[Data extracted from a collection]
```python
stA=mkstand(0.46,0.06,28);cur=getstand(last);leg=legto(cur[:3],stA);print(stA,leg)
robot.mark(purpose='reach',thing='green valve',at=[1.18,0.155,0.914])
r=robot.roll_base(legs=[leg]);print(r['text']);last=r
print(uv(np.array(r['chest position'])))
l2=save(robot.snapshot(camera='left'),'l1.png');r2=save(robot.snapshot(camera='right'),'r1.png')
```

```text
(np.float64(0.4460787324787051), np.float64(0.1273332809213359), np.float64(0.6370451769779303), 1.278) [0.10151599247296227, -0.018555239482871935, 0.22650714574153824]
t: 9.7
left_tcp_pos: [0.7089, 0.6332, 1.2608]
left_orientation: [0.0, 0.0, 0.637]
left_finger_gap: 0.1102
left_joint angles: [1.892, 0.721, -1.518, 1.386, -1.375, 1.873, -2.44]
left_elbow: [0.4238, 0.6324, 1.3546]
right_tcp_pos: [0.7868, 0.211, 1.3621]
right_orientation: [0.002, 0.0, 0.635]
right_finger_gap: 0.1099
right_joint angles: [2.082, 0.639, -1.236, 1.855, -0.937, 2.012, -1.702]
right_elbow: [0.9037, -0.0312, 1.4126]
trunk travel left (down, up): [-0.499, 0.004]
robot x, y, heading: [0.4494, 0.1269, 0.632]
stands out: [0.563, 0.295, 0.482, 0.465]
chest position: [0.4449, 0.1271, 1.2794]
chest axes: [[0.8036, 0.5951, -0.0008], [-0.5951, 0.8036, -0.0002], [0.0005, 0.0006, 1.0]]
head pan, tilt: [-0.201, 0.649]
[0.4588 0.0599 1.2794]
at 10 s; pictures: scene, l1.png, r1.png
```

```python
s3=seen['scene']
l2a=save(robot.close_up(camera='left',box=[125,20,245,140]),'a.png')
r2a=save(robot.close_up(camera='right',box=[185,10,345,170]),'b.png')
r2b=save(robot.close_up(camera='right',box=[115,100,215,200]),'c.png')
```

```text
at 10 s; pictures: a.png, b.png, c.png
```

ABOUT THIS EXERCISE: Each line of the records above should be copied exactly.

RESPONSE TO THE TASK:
```python
stA=mkstand(0.46,0.06,28);cur=getstand(last);leg=legto(cur[:3],stA);print(stA,leg)
robot.mark(purpose='reach',thing='green valve',at=[1.18,0.155,0.914])
r=robot.roll_base(legs=[leg]);print(r['text']);last=r
print(uv(np.array(r['chest position'])))
l2=save(robot.snapshot(camera='left'),'l1.png');r2=save(robot.snapshot(camera='right'),'r1.png')
```

```text
(np.float64(0.4460787324787051), np.float64(0.1273332809213359), np.float64(0.6370451769779303), 1.278) [0.10151599247296227, -0.018555239482871935, 0.22650714574153824]
t: 9.7
left_tcp_pos: [0.7089, 0.6332, 1.2608]
left_orientation: [0.0, 0.0, 0.637]
left_finger_gap: 0.1102
left_joint angles: [1.892, 0.721, -1.518, 1.386, -1.375, 1.873, -2.44]
left_elbow: [0.4238, 0.6324, 1.3546]
right_tcp_pos: [0.7868, 0.211, 1.3621]
right_orientation: [0.002, 0.0, 0.635]
right_finger_gap: 0.1099
right_joint angles: [2.082, 0.639, -1.236, 1.855, -0.937, 2.012, -1.702]
right_elbow: [0.9037, -0.0312, 1.4126]
trunk travel left (down, up): [-0.499, 0.004]
robot x, y, heading: [0.4494, 0.1269, 0.632]
stands out: [0.563, 0.295, 0.482, 0.465]
chest position: [0.4449, 0.1271, 1.2794]
chest axes: [[0.8036, 0.5951, -0.0008], [-0.5951, 0.8036, -0.0002], [0.0005, 0.0006, 1.0]]
head pan, tilt: [-0.201, 0.649]
[0.4588 0.0599 1.2794]
at 10 s; pictures: scene, l1.png, r1.png
```

```python
s3=seen['scene']
l2a=save(robot.close_up(camera='left',box=[125,20,245,140]),'a.png')
r2a=save(robot.close_up(camera='right',box=[185,10,345,170]),'b.png')
r2b=save(robot.close_up(camera='right',box=[115,100,215,200]),'c.png')
```

```text
at 10 s; pictures: a.png, b.png, c.png
```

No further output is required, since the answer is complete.